Many people strongly believed that legislative changes would follow in the wake of the massively reported sex crimes case of an ex-Stanford student athlete that recently culminated in his release from custody after a three-month incarceration period.

The sentencing judge in the case was roundly excoriated in the media and ultimately removed from criminal cases.

The court's ruling "was unjustifiable and morally wrong, however, under current state law it was within his discretion," stated one California Assembly member recently.

That legislator's comment came in the context of a new law that took legal effect on the last day of September. Gov. Jerry Brown signed Assembly Bill 2888 on that day, which materially revised state law that was in effect until that date.

Prior law accorded judges considerable discretion in their sentencing determinations regarding sexual assault committed in cases involving intoxicated and/or unconscious victims.

With a stroke of his pen, the governor removed that discretion by imposing minimum sentencing outcomes in defendants in such cases.

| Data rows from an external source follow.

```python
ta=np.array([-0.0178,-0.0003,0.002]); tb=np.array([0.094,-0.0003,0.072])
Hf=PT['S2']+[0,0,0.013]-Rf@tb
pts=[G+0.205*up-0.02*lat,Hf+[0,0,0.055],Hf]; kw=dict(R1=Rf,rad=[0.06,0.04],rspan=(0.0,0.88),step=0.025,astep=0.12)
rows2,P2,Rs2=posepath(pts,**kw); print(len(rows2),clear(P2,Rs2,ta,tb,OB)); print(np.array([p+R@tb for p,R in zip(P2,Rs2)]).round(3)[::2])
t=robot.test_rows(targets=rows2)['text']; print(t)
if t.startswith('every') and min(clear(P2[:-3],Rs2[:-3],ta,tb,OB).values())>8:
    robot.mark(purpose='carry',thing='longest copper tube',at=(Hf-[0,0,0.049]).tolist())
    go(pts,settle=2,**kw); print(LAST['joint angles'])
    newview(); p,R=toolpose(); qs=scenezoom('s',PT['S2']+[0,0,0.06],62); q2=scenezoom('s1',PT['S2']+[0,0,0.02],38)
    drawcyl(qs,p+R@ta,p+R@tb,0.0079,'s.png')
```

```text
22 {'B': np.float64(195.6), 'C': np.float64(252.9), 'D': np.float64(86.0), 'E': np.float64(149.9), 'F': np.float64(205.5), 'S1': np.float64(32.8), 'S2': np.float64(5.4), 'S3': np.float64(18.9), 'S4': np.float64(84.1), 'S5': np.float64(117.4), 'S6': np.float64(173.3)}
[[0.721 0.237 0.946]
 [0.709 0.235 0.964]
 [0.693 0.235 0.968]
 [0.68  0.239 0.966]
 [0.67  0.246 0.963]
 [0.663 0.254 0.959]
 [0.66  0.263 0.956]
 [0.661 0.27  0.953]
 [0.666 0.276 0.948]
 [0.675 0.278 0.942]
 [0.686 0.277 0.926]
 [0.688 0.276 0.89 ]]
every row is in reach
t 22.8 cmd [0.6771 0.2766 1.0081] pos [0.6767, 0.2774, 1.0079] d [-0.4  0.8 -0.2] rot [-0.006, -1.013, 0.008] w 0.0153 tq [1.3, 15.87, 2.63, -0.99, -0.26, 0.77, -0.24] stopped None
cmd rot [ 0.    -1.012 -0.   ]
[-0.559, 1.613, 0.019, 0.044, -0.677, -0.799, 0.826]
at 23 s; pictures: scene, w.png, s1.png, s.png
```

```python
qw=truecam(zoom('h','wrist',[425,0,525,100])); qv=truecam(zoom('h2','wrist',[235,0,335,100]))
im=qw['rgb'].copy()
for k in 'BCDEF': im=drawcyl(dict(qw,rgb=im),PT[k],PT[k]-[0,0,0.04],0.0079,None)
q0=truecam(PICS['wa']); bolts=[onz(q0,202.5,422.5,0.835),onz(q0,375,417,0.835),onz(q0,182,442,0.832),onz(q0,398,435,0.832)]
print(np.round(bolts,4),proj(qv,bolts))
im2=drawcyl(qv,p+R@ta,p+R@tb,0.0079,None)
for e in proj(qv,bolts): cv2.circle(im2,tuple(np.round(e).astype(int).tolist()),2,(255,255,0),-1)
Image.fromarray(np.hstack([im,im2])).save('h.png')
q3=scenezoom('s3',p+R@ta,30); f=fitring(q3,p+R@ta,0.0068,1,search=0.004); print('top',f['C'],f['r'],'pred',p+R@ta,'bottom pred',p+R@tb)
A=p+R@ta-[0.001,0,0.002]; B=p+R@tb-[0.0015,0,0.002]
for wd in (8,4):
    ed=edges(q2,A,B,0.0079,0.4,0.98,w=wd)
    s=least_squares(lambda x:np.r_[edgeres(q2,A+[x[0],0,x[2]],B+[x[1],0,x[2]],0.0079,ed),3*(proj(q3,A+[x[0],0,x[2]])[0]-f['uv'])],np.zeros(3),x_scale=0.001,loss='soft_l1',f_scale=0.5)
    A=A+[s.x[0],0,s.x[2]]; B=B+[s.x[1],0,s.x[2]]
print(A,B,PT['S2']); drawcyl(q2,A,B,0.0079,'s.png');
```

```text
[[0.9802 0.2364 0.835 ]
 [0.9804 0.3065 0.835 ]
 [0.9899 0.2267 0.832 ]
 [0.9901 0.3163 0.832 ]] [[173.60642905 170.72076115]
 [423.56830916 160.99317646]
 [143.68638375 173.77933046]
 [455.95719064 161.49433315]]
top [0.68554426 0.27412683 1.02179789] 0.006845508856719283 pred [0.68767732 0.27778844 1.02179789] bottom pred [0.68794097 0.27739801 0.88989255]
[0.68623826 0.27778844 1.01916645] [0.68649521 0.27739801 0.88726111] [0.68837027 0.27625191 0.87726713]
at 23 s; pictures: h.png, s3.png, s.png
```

"As a general matter," noted Brown, "I am opposed to adding more mandatory minimum sentences." Notwithstanding his reluctance to do so, though, the governor signed AB 2888 out of a belief that "it brings a measure of parity to sentencing for criminal acts that are substantially similar."

What that means going forward is no differentiation in cases where victims are deemed incapable of giving consent because they are unconscious or intoxicated.

Legions of proponents laud the new law, but some commentators will undoubtedly note the uncertainty and complexity that can arise with issues surrounding consent in a sexual context. A judge in a given case who believes that serious questions exist regarding consent and that there is reasonable cause to exercise discretion to mete out a lesser sentence to a defendant will no longer have that discretion.

We will keep readers duly informed of any material developments or relevant news stories that emerge regarding AB 2888 in the wake of its recent passage.